The Court concludes that Plaintiff's claim is subject to § 215(6). Plaintiff's theory of liability is that Defendant's retention of the high-value MedaSorb shares had the effect of charging Plaintiff a usurious interest rate, in violation of the Note's Usury Laws provision. That is a claim to recover an overcharge of interest. To avoid that conclusion, Plaintiff now asserts that she is not seeking an overcharge of interest, but rather an overcharge of principal. Pl. Opp. Mem., Dkt. 29 at 7. But the Note's Usury Laws provision, on which Plaintiff hangs her hat, is clear-it triggers when "any interest contracted for, charged or received under this Note or otherwise in connection with this Note would be usurious under applicable law." Promissory Note ¶ 12 (emphasis added). The claim necessarily alleges an overcharge of interest.

Plaintiff also argues that her claim is subject to the six-year limitations period for breach of contract because she alleges a breach of a Note provision. But § 215(6) applies for any claim alleging an overcharge of interest, regardless of whether the claim is contractual or statutory. Siradas, 1999 WL 787658, at *7. The one-year limitations period applies.

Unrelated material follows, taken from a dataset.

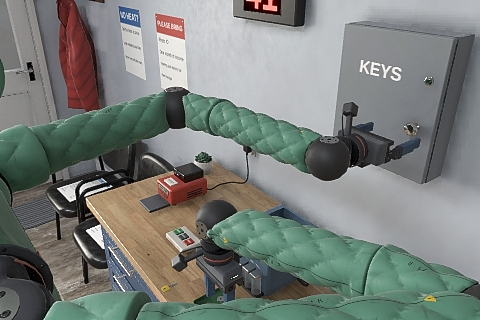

The parties dispute whether the limitations period runs from September 2008 (when Plaintiff assigned the MedaSorb shares) or October 2009 (when the shares became free-trading). That dispute is immaterial, however, because either way the action was brought far more than one year after the accrual date. The motion for summary judgment is GRANTED.

CONCLUSION

The Court GRANTS Defendant's motion for summary judgment. The Clerk is directed to enter judgment for Defendant and terminate 15 cv 5228.

SO ORDERED.

FootNotes


1. N.Y. Penal Law § 190.40 provides: "A person is guilty of criminal usury in the second degree when, not being authorized or permitted by law to do so, he knowingly charges, takes or receives any money or other property as interest on the loan or forbearance of any money or other property, at a rate exceeding twenty-five per centum per annum or the equivalent rate for a longer or shorter period."